Economie

Ils ont tiré le poison, la Tunisie devra le boire jusqu’à la lie

Ils ont tiré le poison, la Tunisie devra le boire jusqu’à la lie

Ce sera 3,5% à l’arrivée et pas les 5% que réclamait l’UGTT. Tout ce tintamarre pour ça, diront certains. Une hausse salariale qui n’est même pas du niveau de l’inflation, laquelle est officiellement aux alentours de 7%, au bas mot, même s’il faut se méfier des chiffres balancés par les autorités en la matière. On ne le sait que trop : La cherté de la vie est un sujet anxiogène pour les populations et donc forcément dangereux pour tous les gouvernements. Reste les enseignements de cette affaire, âprement négociée en personne par la cheffe du gouvernement, Najla Bouden et le secrétaire général de la centrale syndicale, Noureddine Taboubi…

Un poker menteur de haut vol

Quand le ministre de l’Emploi et porte-parole du gouvernement a confié que les deux parties avaient accordé tous leurs violons sauf sur l’épineuse question de l’augmentation des salaires, il était certain qu’un accord tomberait très prochainement. Et ça n’a pas loupé. Mais ça n’a pas loupé parce qu’il ne pouvait pas en être autrement…

Taboubi, qui sait mieux que tout le monde que les caisses publiques sont exsangues – il le sait parce qu’il fait partie de ceux qui les ont vidées avec ses demandes récurrentes sur les salaires -, est allé au bout de ce qu’il pouvait faire, et a obtenu ce qu’il pouvait obtenir dans la conjoncture financière que l’on sait. En fait tout cette agitation autour de la grève générale du 16 juin dernier et de la prochaine – dont la date n’a jamais été fixée – procède d’un jeu de poker où l’UGTT a finement joué les cartes qu’elle a en main…

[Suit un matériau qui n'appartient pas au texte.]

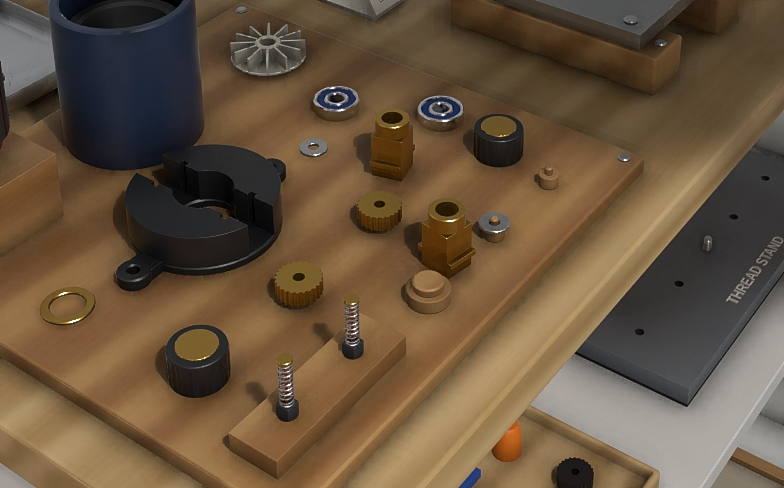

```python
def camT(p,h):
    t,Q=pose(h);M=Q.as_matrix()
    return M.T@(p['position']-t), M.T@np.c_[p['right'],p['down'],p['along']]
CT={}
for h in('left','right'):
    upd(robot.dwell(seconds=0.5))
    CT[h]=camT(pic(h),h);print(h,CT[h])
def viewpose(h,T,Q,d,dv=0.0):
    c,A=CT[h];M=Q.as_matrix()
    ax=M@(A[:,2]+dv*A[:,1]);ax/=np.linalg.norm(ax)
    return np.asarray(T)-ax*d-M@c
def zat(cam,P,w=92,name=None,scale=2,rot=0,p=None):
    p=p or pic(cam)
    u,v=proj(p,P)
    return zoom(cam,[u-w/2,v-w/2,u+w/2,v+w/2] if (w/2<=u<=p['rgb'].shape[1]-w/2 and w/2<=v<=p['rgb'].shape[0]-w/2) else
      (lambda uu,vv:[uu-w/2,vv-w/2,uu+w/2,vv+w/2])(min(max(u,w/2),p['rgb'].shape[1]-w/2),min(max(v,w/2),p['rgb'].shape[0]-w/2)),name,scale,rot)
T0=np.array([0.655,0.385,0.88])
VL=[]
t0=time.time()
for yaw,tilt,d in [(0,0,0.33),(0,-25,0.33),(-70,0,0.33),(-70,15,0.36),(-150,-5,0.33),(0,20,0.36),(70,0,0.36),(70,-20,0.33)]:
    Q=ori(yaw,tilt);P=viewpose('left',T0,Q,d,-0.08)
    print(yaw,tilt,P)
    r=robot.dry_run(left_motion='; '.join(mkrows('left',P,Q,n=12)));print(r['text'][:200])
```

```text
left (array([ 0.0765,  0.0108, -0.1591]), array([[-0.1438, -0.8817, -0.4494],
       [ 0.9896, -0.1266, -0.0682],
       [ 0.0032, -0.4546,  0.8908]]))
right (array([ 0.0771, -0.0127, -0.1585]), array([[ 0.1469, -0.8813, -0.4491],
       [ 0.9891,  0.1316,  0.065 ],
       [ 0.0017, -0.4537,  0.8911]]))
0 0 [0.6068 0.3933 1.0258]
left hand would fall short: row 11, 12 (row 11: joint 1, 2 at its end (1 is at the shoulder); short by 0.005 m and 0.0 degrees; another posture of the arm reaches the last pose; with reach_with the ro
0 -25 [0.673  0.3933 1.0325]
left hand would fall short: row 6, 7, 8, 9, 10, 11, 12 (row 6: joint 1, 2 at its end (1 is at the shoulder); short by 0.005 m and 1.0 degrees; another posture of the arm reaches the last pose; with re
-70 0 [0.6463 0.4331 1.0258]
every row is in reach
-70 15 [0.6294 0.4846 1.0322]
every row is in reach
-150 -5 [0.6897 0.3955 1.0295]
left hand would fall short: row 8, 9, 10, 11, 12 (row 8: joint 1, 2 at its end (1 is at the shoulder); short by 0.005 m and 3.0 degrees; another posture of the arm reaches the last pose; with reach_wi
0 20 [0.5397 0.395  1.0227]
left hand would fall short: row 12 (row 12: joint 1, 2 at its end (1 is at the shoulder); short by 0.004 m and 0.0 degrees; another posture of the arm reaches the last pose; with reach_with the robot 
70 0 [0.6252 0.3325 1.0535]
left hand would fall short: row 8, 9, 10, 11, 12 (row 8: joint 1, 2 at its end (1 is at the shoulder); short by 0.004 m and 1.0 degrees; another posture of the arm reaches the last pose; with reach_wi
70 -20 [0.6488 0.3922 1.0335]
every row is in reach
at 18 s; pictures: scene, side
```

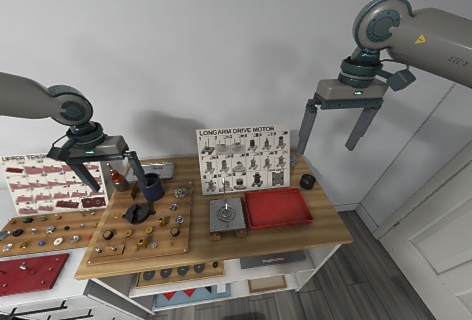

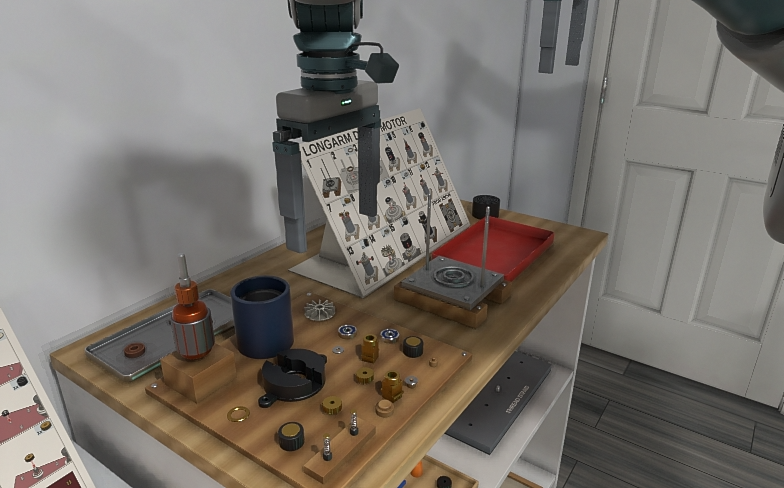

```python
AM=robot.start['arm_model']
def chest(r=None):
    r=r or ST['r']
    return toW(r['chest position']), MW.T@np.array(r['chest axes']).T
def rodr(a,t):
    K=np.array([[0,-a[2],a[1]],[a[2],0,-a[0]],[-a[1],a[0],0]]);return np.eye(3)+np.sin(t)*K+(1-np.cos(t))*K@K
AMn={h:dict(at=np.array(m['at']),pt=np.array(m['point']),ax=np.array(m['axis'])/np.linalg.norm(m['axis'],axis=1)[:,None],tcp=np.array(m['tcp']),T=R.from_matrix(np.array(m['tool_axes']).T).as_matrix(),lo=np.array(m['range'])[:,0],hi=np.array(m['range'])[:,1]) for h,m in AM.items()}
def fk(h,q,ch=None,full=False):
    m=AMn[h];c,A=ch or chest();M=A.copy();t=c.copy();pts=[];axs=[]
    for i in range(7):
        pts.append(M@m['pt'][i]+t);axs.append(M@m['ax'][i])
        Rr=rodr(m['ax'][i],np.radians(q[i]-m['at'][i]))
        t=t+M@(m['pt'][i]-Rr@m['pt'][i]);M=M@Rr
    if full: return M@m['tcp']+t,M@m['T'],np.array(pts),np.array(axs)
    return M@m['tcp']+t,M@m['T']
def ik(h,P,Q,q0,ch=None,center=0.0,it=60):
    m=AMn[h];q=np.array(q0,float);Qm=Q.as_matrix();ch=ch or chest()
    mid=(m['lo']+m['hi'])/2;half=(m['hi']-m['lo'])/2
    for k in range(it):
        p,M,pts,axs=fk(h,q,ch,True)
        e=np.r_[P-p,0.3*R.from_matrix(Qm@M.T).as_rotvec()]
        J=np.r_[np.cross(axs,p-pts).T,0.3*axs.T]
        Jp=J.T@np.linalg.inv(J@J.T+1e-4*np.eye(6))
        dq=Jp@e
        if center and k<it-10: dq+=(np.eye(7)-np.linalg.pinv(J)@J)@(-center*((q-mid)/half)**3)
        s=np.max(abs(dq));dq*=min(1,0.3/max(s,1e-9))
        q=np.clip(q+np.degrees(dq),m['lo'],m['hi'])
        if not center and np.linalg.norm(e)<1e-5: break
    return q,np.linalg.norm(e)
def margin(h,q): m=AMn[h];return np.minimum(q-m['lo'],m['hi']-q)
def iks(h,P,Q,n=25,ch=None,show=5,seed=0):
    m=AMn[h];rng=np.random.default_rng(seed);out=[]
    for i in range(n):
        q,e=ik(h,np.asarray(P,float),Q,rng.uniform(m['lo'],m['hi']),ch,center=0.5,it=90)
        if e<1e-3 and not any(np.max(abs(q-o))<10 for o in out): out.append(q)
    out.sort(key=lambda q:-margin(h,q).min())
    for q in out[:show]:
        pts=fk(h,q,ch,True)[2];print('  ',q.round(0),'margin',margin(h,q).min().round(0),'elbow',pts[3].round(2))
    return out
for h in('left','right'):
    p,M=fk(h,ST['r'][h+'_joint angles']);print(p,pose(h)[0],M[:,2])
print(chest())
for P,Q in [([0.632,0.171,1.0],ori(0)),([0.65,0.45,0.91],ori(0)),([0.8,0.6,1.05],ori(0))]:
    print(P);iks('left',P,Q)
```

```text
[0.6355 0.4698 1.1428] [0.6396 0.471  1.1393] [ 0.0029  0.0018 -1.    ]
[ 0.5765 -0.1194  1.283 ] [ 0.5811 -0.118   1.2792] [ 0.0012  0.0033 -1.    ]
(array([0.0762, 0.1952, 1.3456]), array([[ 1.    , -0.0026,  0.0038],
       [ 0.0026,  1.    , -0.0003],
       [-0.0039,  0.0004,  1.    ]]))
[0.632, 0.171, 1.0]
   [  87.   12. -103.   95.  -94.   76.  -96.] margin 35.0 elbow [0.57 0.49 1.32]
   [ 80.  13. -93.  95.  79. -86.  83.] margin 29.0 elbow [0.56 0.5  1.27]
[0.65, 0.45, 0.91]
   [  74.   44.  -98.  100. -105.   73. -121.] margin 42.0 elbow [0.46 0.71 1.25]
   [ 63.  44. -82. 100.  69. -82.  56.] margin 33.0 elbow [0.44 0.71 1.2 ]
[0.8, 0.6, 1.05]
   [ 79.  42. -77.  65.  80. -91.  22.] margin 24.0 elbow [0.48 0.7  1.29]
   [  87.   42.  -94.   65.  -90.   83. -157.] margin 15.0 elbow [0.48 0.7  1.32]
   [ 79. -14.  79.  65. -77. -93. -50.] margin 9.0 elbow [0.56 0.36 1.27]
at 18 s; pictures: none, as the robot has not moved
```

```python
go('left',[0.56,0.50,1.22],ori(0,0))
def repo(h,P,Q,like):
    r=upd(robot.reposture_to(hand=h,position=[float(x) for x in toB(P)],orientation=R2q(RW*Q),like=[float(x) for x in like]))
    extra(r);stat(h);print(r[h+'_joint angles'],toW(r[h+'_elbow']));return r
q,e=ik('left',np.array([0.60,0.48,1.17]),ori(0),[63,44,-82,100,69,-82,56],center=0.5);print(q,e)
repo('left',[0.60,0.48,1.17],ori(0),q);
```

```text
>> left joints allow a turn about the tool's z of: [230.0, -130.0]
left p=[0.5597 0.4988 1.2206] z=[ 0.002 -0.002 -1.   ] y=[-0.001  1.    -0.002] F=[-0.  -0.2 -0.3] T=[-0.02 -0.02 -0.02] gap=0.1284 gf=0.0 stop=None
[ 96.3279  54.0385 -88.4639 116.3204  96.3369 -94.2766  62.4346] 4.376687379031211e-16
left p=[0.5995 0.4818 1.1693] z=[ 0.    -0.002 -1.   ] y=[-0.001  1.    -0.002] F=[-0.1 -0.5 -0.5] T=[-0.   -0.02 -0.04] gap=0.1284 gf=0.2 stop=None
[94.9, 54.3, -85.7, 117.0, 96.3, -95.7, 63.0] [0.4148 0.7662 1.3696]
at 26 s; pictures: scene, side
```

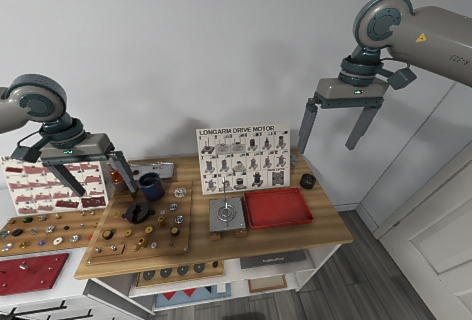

Est-ce que cela suffira au bonheur de Yaâcoubi ?

Est-ce que cela suffira à faire le bonheur des troupes de Taboubi et des employés de la fonction publique en général ? Rien n’est moins certain. Le secrétaire général de la Fédération générale de l’enseignement secondaire, Lassaad Yaacoubi, qui ne cache pas son empressement à prendre les rênes de la centrale syndicale, est formel : «au lieu de se satisfaire d’une hausse de 3,5%, l’UGTT aurait dû négocier un accord qui contraint le gouvernement à tout faire pour enrayer l’inflation. Nous avons choisi la mauvaise voie (…). Cette augmentation ne solutionnera pas la crise sociale…”. Il a tenu ces propos ce jeudi 15 septembre, sur une radio privée…

Bon, on sait que Yaâcoubi fait feu de tout bois pour avant tout servir ses ambitions personnelles – s’asseoir sur le fauteuil de Taboubi -, même s’il faut pour cela lâcher des mauvais bruits sur un accord que tout le monde attendait. Mais dans cette affaire le secrétaire général de la centrale syndicale n’avait pas le choix, il se devait de ramener quelque chose à la maison pour calmer ses partisans et éteindre l’incendie que Yaâcoubi fait tout pour raviver.

Tarek Cherif va s’étouffer

Pour le gouvernement c’est à peu près la même chose, avec la pression du FMI en plus. L’impérieuse nécessité de trouver un terrain d’entente avec le principal bailleur est à ce prix : Des engagements financiers que les finances publiques payeront chèrement, des dépenses de plus au nom d’un pari fou sur une relance économique – d’ailleurs il est où ce plan ? – qui réglera enfin tous les problèmes du pays…

J’en connais un qui va s’étouffer : Tarek Cherif, le président de la Confédération des entreprises citoyennes de Tunisie (Conect). Il a redit pour la énième fois ce jeudi, sur une radio privée, tout le mal qu’il pense de la masse salariale de la fonction publique. Attendons sa réaction après le chiffrage de la dernière augmentation…

Le choix de la déraison

Les autorités auraient pu faire le choix de la raison : Redémarrer la machine économique, créer de la richesse avant de songer à distribuer. Mais est-ce que la raison a encore de la place dans un pays qui marche sur la tête ? Est-ce que le gouvernement pouvait éviter la capitulation face au harcèlement de l’UGTT ?

Tout ce qui importe à l’équipe de Bouden c’est de lever les obstacles à la signature de l’UGTT sur le plan de réformes qui doit être remis au FMI, document sans lequel aucun dollar ne sera avancé. Après ça le déluge. Jusqu’ici la centrale syndicale n’a pas dit formellement que la hausse des salaires garantit son cachet sur le document du FMI. Donc on guette la prochaine sortie de Taboubi… et des autres.